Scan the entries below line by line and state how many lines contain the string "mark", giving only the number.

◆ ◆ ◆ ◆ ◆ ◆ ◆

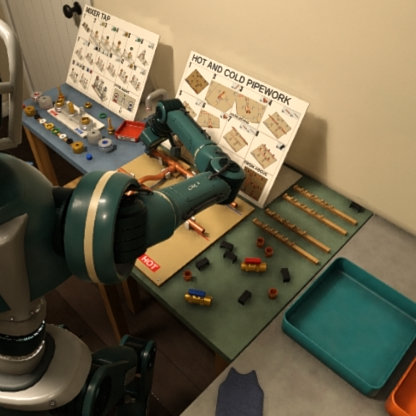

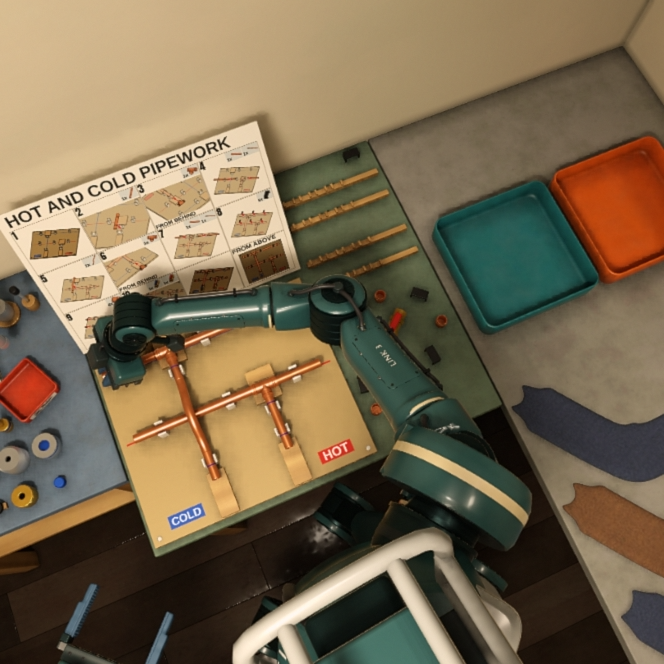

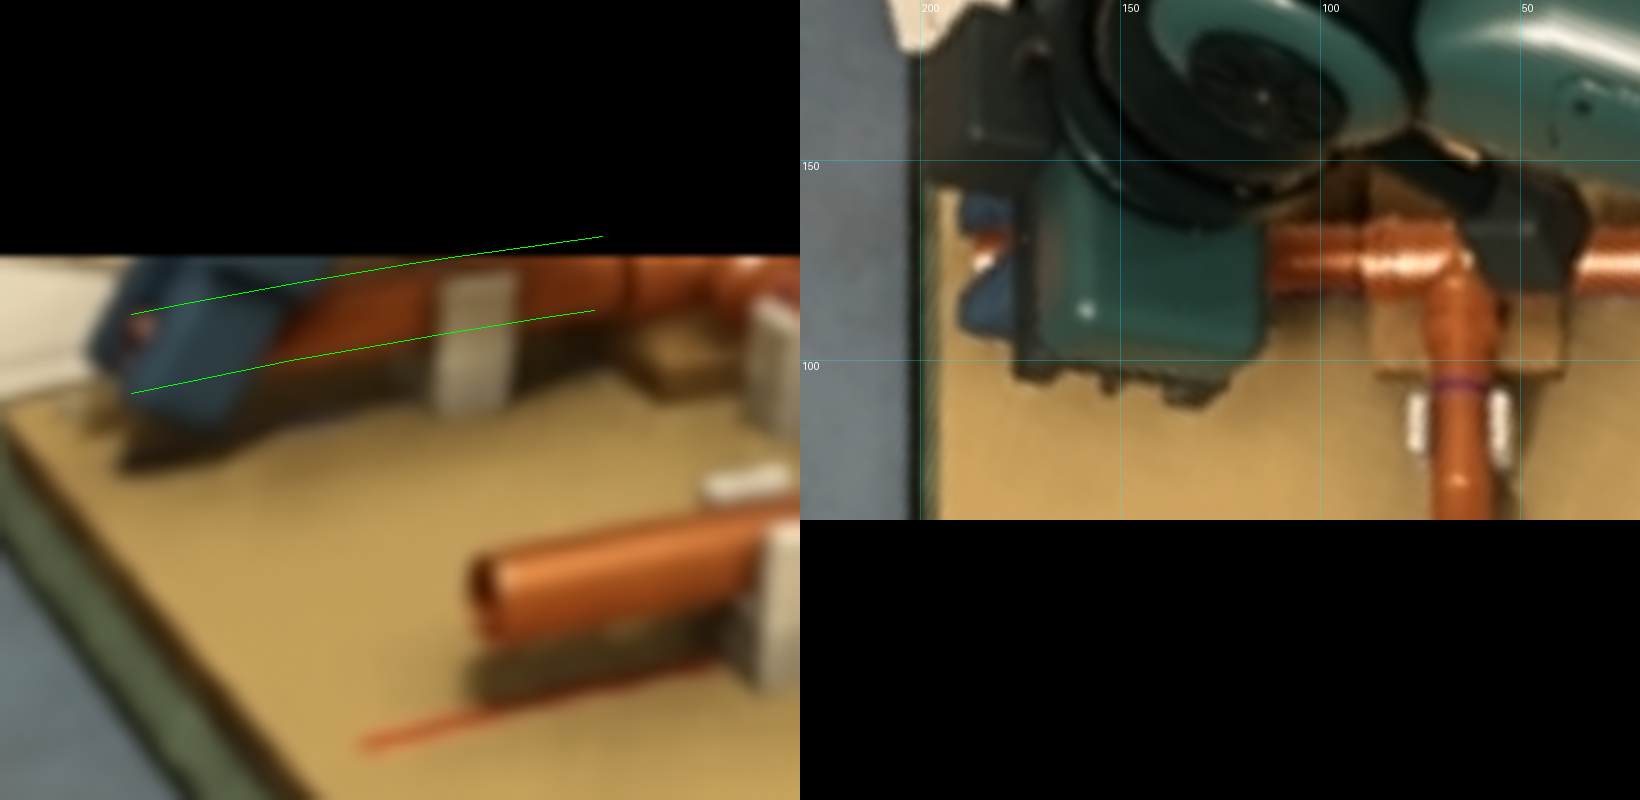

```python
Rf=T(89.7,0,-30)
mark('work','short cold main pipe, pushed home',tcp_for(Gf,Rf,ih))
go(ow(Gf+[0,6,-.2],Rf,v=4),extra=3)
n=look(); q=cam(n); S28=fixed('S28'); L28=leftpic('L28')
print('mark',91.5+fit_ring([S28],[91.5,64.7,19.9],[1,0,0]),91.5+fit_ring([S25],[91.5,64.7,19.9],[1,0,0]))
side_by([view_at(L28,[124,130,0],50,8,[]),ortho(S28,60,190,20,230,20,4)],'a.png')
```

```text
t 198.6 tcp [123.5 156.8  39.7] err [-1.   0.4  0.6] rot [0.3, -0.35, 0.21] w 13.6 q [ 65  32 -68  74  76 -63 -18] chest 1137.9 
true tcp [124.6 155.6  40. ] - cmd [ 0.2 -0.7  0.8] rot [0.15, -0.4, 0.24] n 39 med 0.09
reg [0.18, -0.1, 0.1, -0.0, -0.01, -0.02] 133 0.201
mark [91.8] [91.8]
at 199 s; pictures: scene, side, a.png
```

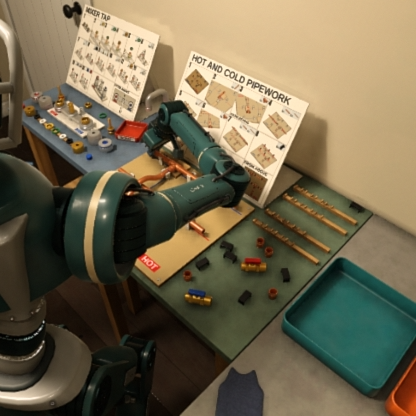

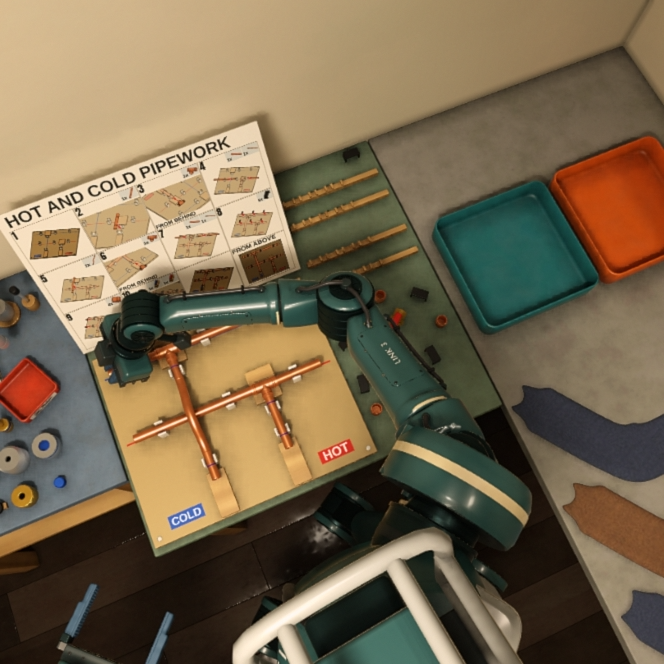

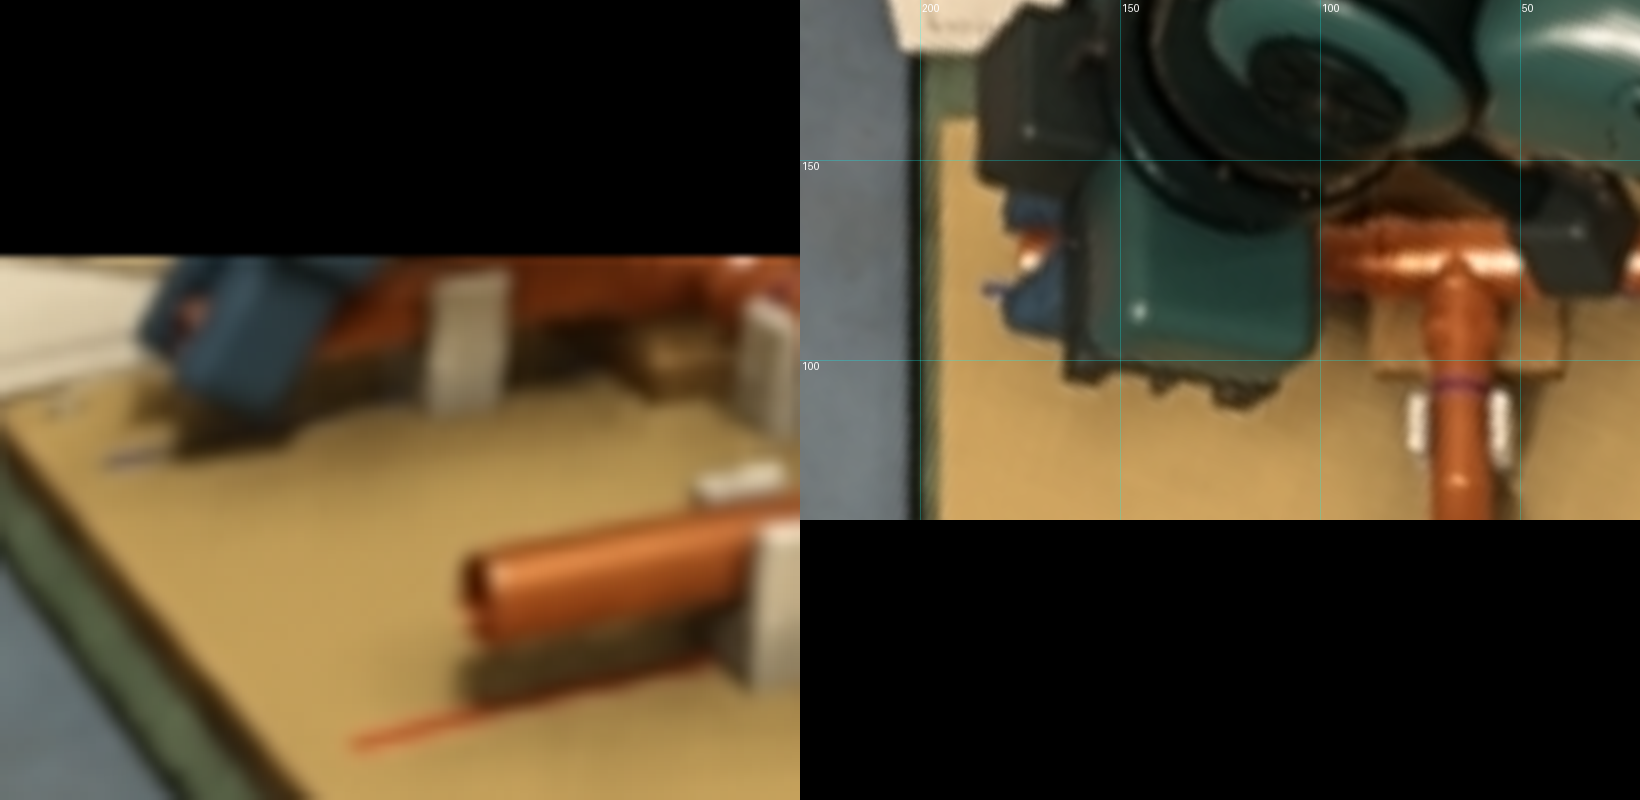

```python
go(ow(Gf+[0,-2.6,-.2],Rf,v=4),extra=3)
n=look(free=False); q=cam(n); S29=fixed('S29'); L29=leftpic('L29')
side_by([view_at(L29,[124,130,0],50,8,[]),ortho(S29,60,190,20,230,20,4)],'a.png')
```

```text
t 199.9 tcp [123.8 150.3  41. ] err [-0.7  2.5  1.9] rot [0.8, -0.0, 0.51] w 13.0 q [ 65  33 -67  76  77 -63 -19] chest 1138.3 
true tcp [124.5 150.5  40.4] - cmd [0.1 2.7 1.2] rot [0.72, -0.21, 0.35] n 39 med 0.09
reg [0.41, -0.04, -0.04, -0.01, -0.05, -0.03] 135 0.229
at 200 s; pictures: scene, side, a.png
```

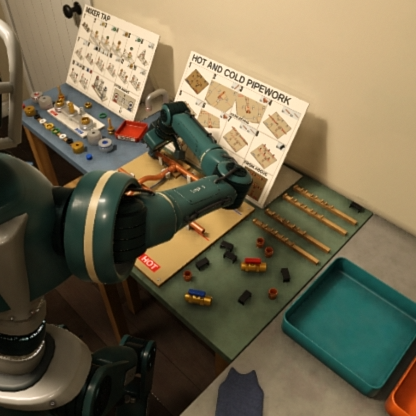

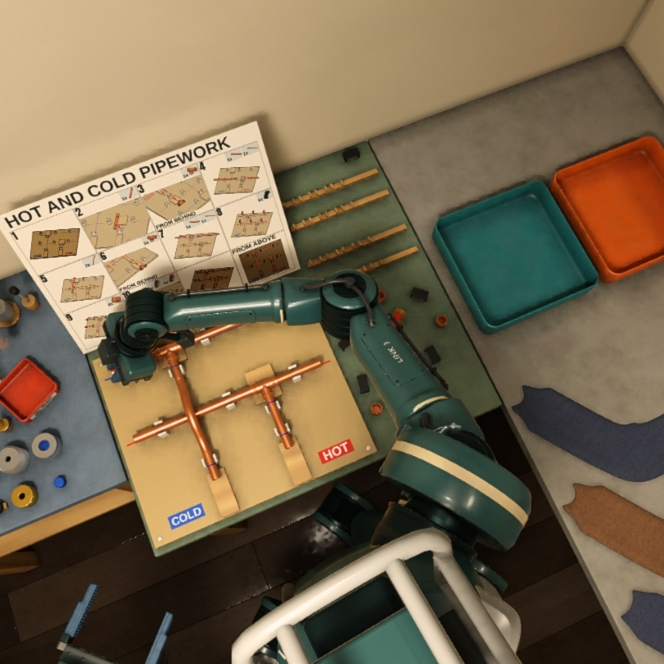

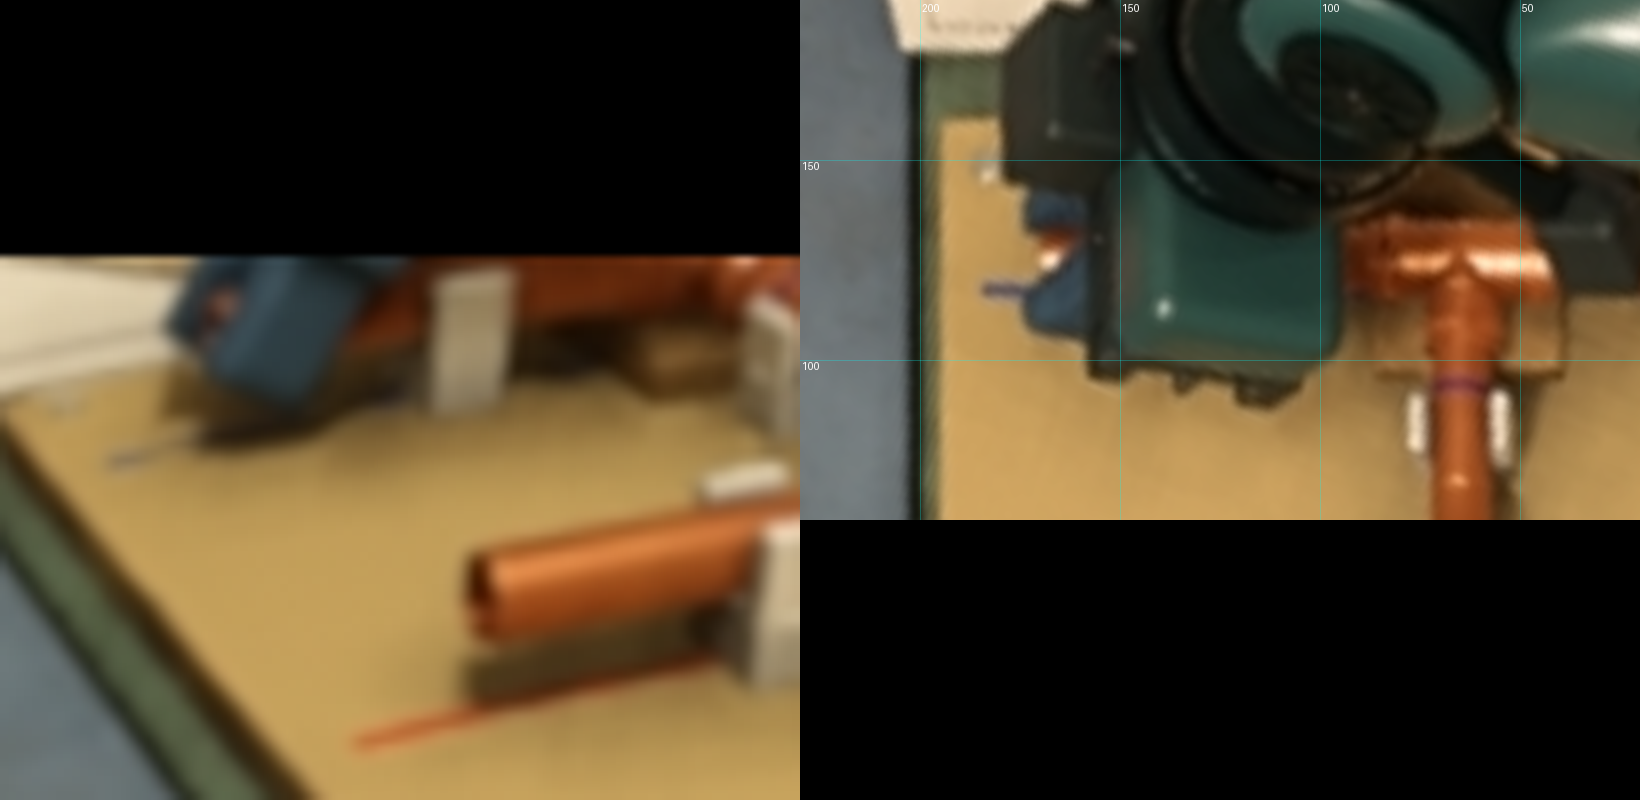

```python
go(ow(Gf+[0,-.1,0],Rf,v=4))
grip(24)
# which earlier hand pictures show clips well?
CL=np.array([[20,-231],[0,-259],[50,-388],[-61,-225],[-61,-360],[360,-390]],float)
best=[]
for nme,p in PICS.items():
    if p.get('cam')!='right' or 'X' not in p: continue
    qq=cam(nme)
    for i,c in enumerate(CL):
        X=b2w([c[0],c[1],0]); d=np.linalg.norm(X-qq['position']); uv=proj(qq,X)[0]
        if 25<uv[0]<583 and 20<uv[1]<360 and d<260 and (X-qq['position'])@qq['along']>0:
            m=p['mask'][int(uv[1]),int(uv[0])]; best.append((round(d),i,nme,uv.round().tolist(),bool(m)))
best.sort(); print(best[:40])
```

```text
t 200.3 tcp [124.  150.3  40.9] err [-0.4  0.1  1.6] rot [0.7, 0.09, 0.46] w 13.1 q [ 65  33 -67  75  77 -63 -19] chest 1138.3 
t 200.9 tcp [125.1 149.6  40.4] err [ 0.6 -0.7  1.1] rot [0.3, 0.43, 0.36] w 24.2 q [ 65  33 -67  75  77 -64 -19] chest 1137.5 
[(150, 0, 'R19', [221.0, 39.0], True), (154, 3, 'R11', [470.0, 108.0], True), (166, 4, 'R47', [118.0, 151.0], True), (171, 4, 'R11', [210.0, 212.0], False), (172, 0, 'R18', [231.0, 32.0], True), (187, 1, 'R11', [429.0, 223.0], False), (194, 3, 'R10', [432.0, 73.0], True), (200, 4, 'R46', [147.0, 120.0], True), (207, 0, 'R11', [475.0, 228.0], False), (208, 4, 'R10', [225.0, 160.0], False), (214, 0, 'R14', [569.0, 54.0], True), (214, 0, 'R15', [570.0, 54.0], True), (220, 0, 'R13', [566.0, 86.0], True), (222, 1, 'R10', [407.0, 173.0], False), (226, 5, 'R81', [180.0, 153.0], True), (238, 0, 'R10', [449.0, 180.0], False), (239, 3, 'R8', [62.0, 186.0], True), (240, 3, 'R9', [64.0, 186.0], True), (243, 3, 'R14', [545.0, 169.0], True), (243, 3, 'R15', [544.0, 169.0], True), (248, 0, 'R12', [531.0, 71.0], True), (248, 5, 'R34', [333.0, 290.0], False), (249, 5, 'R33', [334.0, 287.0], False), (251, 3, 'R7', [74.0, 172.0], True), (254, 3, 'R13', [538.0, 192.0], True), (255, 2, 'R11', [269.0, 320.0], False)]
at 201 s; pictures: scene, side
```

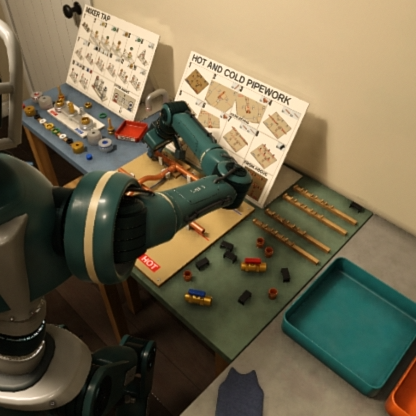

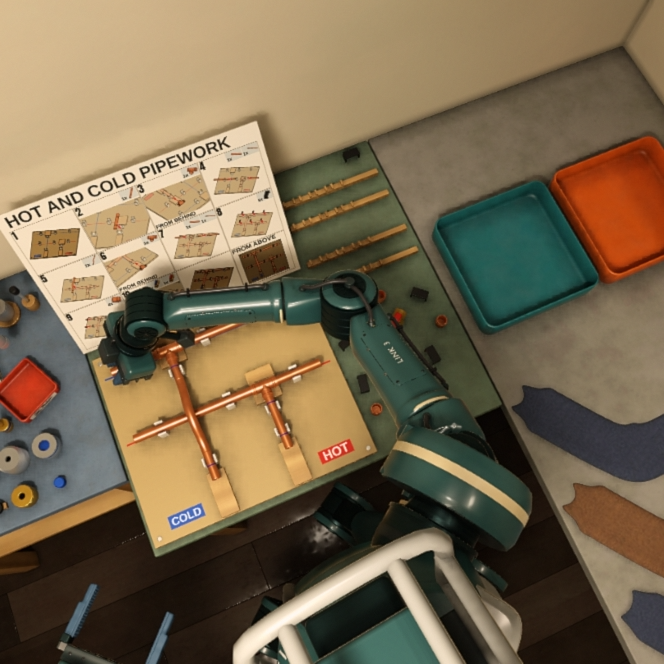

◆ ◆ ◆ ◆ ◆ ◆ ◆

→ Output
3